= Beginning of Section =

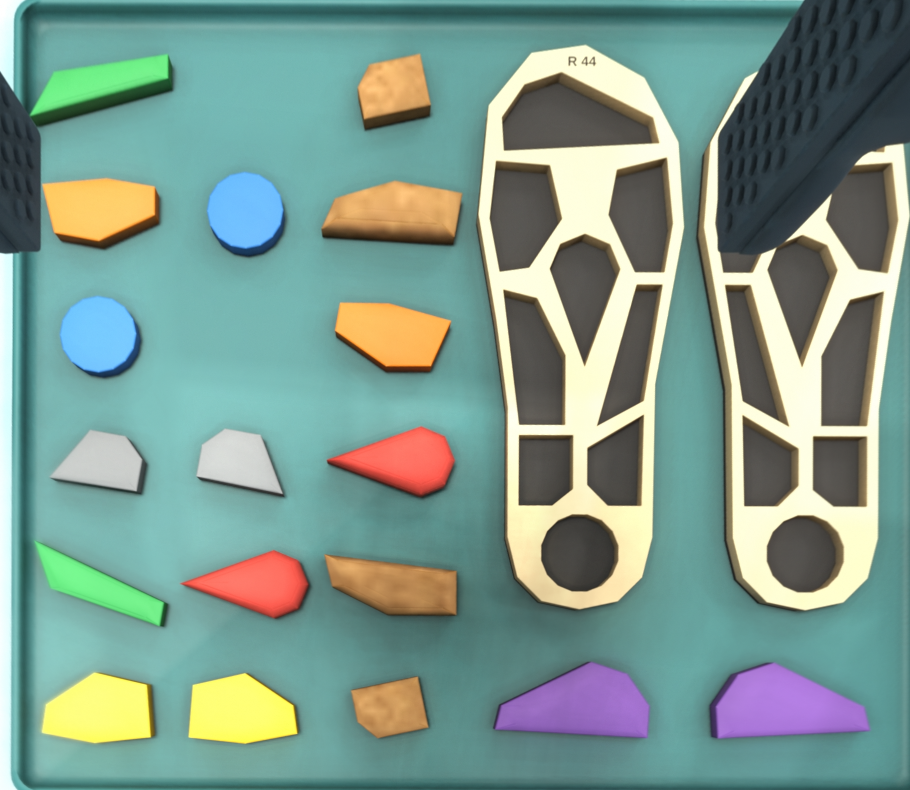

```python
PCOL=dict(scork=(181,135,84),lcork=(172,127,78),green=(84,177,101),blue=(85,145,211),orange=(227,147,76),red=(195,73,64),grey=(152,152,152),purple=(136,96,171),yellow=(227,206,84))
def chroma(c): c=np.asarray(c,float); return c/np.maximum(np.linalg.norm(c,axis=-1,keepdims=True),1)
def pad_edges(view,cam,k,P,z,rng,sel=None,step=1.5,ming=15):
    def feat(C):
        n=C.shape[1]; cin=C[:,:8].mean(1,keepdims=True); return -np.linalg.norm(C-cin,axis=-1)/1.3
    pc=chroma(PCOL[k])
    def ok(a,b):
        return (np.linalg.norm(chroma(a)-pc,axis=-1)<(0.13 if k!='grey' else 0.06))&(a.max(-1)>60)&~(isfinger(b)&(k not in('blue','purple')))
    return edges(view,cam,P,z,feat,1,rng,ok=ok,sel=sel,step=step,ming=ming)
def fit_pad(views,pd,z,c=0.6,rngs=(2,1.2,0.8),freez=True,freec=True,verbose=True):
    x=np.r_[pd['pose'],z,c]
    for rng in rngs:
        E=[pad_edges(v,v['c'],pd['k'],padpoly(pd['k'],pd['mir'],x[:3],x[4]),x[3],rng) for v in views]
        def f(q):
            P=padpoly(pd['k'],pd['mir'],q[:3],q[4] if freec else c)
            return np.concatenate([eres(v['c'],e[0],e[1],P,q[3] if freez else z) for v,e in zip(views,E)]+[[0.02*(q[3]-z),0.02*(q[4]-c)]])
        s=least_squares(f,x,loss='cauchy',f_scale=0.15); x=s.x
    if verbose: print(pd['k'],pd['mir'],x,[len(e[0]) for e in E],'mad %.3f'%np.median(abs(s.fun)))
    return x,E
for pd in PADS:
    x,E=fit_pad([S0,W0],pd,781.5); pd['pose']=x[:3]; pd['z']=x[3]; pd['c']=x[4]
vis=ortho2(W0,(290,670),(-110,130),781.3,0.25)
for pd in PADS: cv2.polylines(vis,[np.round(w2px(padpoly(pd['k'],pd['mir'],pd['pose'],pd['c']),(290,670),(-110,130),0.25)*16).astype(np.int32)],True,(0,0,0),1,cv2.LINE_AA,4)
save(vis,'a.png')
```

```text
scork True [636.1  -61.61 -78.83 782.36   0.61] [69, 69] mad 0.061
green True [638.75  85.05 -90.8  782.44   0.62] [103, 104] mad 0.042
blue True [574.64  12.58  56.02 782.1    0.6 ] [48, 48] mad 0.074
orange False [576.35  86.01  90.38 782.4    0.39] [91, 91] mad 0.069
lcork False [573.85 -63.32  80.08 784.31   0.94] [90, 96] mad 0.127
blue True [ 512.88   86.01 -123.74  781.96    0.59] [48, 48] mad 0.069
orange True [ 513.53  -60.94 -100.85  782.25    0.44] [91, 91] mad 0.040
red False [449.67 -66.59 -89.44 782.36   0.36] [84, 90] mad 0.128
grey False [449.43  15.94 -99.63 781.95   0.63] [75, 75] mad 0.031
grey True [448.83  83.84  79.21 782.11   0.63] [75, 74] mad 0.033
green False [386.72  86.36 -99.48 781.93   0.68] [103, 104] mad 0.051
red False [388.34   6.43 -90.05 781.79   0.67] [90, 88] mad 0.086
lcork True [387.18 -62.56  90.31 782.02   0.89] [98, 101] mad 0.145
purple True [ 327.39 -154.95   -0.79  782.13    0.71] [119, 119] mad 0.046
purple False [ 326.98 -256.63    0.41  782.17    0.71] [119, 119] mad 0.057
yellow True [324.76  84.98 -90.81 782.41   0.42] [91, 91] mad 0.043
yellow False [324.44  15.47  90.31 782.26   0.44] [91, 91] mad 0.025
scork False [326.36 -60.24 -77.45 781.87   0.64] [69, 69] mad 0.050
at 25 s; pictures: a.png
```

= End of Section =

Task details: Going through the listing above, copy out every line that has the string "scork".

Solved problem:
PCOL=dict(scork=(181,135,84),lcork=(172,127,78),green=(84,177,101),blue=(85,145,211),orange=(227,147,76),red=(195,73,64),grey=(152,152,152),purple=(136,96,171),yellow=(227,206,84))
scork True [636.1  -61.61 -78.83 782.36   0.61] [69, 69] mad 0.061
scork False [326.36 -60.24 -77.45 781.87   0.64] [69, 69] mad 0.050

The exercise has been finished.